Devant l’aggravation de la situation et les menaces qui pesaient sur les communautés chrétiennes de l’île, les autorités religieuses de l’île n’ont pas cessé de lancer un appel au secours, dont l’évêque catholique de Manado (Célèbes, Indonésie): «Etant leur pasteur, je suis profondément soucieux des conditions de vie faites à mon troupeau. Aidez-nous, venez à notre secours!» ainsi s’exprimait http://www.eglasie.org. Cet évêque demandait non seulement au gouvernement indonésien mais aussi aux Nations Unies d’intervenir pour que cessent les violences inter-communautaires à Poso et dans sa région. A ses yeux, le gouvernement indonésien doit envoyer immédiatement des renforts de troupes et les Nations Unies intervenir pour sauver les milliers de chrétiens de Poso. 


Mis au courant des mesures prises pour régler le conflit de Poso, des ministres indonésiens ont reconnu que des pourparlers seraient engagés en vue de la réconciliation des deux communautés, le 18 décembre, immédiatement après le jour saint musulman d'Idul Fitri, qui marque la fin du Ramadan et constitue le moment le plus critique de ce conflit.


Les forces de sécurité massivement présentes sur place ont promis d'expulser les activistes religieux du centre de Sulawesi et de lancer des pourparlers entre Musulmans et Chrétiens pour la réconciliation des deux communautés. Les commandants se sont aussi engagés à identifier les étrangers impliqués dans ce conflit et à désarmer les combattants.


Les forces de sécurité devraient s'en prendre aux membres fortement armés de "Jihad Laskar" - une organisation armée qui avait promis de se battre en faveur des intérêts musulmans dans le secteur, après avoir mené une longue lutte inter-communautaire dans le Maluku voisin.


Au nord de l’île de Célèbes, à Manado, les autorités ont enfin pris des mesures pour éviter que l’Id al-Fitr (la fin du ramadan) et la période de Noël ne soient utilisés par des extrémistes pour provoquer des heurts entre les communautés chrétienne et musulmane. 200 civils spécialement formés renforcent les rangs de la police durant cette période. Des chrétiens ont monté la garde devant les mosquées pour Id al-Fitr et des musulmans seront postés devant les Eglises à Noël.

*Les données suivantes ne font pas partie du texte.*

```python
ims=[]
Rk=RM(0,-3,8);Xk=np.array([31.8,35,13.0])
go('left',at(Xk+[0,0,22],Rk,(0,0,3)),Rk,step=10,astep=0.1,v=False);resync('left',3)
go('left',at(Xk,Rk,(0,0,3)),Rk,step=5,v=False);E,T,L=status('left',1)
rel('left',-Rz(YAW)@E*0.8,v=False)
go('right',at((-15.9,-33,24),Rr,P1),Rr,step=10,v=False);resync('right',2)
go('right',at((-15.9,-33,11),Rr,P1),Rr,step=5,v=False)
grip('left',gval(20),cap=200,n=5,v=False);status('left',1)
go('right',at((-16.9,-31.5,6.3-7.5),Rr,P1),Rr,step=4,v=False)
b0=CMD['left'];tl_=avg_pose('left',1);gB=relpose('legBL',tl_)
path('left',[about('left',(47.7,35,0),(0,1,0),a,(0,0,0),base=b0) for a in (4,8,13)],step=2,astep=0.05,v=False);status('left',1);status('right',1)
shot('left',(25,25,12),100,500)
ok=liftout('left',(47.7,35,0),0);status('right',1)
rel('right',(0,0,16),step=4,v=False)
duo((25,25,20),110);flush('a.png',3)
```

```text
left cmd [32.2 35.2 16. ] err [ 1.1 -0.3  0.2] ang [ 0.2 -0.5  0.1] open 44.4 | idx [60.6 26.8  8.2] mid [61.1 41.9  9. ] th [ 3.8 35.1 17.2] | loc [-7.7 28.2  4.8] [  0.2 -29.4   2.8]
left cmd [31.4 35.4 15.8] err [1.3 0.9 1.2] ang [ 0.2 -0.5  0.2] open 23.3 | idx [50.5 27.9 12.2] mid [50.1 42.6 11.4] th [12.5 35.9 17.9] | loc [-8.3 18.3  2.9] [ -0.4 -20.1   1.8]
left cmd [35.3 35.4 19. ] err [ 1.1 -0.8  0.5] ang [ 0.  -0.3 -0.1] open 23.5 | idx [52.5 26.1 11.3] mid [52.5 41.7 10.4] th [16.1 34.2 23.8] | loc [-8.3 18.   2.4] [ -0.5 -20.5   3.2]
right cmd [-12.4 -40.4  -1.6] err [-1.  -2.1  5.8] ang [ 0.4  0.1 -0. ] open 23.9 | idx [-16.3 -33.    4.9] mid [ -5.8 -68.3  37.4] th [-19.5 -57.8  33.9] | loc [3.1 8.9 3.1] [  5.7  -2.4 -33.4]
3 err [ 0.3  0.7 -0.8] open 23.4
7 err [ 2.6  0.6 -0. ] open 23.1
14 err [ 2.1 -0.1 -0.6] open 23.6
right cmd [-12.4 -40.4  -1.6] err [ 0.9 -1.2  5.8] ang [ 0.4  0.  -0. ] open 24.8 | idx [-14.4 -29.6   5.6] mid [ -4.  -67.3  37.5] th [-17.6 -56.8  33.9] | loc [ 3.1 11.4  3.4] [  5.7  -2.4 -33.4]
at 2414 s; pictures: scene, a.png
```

Les opérations de police à l'encontre des combattants sont un test de la capacité et de l'empressement de Jakarta à réduire la menace croissante d'un conflit religieux généralisé. Le gouvernement central a été soumis à une forte pression pour se rendre maître du "Jihad Laskar", rendu responsable par beaucoup d'observateurs de l'état d'insécurité croissante depuis le milieu de l'année.